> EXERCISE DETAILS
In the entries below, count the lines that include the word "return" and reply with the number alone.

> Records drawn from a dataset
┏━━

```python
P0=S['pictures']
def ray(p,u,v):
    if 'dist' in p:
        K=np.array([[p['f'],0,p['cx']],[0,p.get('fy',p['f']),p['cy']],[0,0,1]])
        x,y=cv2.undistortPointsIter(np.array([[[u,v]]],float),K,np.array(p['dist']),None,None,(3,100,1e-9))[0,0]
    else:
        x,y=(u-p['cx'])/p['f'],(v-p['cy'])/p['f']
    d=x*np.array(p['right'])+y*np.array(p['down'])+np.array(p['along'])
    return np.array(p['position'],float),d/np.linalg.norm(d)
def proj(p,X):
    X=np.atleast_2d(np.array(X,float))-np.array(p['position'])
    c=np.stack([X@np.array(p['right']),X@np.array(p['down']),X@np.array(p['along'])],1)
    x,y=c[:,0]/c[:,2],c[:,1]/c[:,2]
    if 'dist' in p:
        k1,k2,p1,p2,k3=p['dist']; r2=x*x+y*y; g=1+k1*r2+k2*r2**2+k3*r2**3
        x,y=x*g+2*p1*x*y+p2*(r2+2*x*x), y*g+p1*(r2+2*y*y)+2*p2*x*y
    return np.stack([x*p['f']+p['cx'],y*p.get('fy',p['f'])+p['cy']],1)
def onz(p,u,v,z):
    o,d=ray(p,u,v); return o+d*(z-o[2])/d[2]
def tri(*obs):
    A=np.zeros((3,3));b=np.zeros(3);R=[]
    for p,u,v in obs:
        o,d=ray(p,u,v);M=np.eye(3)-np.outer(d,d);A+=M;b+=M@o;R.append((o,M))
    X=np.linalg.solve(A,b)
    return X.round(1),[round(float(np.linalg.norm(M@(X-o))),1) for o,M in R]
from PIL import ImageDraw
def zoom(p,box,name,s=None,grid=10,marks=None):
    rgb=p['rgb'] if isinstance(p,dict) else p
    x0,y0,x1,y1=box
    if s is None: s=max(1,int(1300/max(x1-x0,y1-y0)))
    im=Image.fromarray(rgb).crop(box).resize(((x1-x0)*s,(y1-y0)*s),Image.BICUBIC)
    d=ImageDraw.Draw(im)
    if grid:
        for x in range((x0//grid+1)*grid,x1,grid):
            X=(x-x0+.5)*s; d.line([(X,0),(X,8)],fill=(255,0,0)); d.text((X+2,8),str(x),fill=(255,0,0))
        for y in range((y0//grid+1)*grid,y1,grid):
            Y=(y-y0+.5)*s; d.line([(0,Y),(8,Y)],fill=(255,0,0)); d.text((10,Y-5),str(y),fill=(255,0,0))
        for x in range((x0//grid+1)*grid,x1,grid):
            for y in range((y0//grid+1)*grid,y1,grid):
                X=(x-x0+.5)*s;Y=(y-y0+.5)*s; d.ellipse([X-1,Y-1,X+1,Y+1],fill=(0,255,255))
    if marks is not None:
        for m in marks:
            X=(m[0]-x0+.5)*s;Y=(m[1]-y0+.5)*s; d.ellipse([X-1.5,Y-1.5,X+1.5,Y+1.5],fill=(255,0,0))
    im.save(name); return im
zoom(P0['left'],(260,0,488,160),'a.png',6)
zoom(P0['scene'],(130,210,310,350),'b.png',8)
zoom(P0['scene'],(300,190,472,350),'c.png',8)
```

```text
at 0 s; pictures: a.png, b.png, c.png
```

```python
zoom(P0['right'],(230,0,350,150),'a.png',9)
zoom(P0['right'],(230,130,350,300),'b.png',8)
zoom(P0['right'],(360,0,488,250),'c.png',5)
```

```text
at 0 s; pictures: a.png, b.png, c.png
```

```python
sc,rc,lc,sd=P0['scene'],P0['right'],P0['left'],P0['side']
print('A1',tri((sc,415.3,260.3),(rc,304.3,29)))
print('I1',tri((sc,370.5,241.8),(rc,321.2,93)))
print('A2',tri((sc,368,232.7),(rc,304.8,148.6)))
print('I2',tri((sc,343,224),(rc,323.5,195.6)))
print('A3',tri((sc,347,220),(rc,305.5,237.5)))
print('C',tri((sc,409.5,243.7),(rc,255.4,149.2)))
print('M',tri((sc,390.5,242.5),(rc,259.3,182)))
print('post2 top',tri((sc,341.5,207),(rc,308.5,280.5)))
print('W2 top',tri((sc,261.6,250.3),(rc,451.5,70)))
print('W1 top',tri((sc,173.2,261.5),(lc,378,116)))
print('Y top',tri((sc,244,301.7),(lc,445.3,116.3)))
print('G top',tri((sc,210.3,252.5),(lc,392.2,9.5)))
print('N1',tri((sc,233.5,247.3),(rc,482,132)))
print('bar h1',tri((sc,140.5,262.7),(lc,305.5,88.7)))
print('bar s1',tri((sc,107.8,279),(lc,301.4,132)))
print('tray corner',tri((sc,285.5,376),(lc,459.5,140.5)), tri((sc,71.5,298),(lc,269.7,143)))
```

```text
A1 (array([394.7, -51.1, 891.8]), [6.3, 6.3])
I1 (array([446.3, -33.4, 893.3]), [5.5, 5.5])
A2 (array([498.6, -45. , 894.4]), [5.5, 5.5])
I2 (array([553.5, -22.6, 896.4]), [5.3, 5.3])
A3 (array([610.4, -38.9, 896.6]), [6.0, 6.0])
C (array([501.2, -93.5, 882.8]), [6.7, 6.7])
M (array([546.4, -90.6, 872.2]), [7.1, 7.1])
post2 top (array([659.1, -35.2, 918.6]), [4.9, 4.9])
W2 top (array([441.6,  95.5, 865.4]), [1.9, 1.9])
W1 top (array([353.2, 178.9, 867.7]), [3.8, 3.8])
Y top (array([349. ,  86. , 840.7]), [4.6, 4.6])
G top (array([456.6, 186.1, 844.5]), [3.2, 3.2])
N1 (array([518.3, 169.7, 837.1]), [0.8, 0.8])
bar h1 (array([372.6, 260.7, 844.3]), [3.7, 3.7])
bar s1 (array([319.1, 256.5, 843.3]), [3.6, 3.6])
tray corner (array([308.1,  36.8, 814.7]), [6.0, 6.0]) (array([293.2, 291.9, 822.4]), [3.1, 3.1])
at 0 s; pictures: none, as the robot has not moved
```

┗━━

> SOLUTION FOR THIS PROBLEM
5